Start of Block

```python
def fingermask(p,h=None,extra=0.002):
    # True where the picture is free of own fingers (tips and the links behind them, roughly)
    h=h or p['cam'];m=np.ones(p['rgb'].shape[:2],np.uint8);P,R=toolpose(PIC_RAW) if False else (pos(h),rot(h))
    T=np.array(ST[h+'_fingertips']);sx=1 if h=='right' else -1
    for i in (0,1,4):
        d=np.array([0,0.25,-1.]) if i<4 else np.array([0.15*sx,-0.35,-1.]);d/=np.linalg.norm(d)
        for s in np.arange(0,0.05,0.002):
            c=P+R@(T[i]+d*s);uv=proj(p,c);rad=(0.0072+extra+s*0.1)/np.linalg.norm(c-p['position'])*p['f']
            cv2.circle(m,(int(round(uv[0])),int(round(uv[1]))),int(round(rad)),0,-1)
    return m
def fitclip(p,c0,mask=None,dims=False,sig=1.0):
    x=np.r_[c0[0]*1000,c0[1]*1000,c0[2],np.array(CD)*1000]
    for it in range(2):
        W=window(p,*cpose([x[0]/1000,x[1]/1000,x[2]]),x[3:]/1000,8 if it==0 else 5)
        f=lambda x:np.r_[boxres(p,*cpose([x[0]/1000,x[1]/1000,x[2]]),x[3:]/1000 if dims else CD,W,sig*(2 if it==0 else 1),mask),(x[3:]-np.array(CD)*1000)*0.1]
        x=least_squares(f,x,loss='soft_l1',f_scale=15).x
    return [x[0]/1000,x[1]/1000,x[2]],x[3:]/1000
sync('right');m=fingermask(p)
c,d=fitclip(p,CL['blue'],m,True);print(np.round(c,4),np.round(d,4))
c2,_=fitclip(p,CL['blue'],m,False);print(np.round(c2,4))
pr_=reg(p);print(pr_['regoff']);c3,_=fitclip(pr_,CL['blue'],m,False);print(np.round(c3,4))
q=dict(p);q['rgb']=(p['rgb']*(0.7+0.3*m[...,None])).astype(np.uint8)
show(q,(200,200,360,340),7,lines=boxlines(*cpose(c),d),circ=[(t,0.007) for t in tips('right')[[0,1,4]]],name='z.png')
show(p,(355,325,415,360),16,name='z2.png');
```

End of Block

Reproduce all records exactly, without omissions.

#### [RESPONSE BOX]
```python
def fingermask(p,h=None,extra=0.002):
    # True where the picture is free of own fingers (tips and the links behind them, roughly)
    h=h or p['cam'];m=np.ones(p['rgb'].shape[:2],np.uint8);P,R=toolpose(PIC_RAW) if False else (pos(h),rot(h))
    T=np.array(ST[h+'_fingertips']);sx=1 if h=='right' else -1
    for i in (0,1,4):
        d=np.array([0,0.25,-1.]) if i<4 else np.array([0.15*sx,-0.35,-1.]);d/=np.linalg.norm(d)
        for s in np.arange(0,0.05,0.002):
            c=P+R@(T[i]+d*s);uv=proj(p,c);rad=(0.0072+extra+s*0.1)/np.linalg.norm(c-p['position'])*p['f']
            cv2.circle(m,(int(round(uv[0])),int(round(uv[1]))),int(round(rad)),0,-1)
    return m
def fitclip(p,c0,mask=None,dims=False,sig=1.0):
    x=np.r_[c0[0]*1000,c0[1]*1000,c0[2],np.array(CD)*1000]
    for it in range(2):
        W=window(p,*cpose([x[0]/1000,x[1]/1000,x[2]]),x[3:]/1000,8 if it==0 else 5)
        f=lambda x:np.r_[boxres(p,*cpose([x[0]/1000,x[1]/1000,x[2]]),x[3:]/1000 if dims else CD,W,sig*(2 if it==0 else 1),mask),(x[3:]-np.array(CD)*1000)*0.1]
        x=least_squares(f,x,loss='soft_l1',f_scale=15).x
    return [x[0]/1000,x[1]/1000,x[2]],x[3:]/1000
sync('right');m=fingermask(p)
c,d=fitclip(p,CL['blue'],m,True);print(np.round(c,4),np.round(d,4))
c2,_=fitclip(p,CL['blue'],m,False);print(np.round(c2,4))
pr_=reg(p);print(pr_['regoff']);c3,_=fitclip(pr_,CL['blue'],m,False);print(np.round(c3,4))
q=dict(p);q['rgb']=(p['rgb']*(0.7+0.3*m[...,None])).astype(np.uint8)
show(q,(200,200,360,340),7,lines=boxlines(*cpose(c),d),circ=[(t,0.007) for t in tips('right')[[0,1,4]]],name='z.png')
show(p,(355,325,415,360),16,name='z2.png');
```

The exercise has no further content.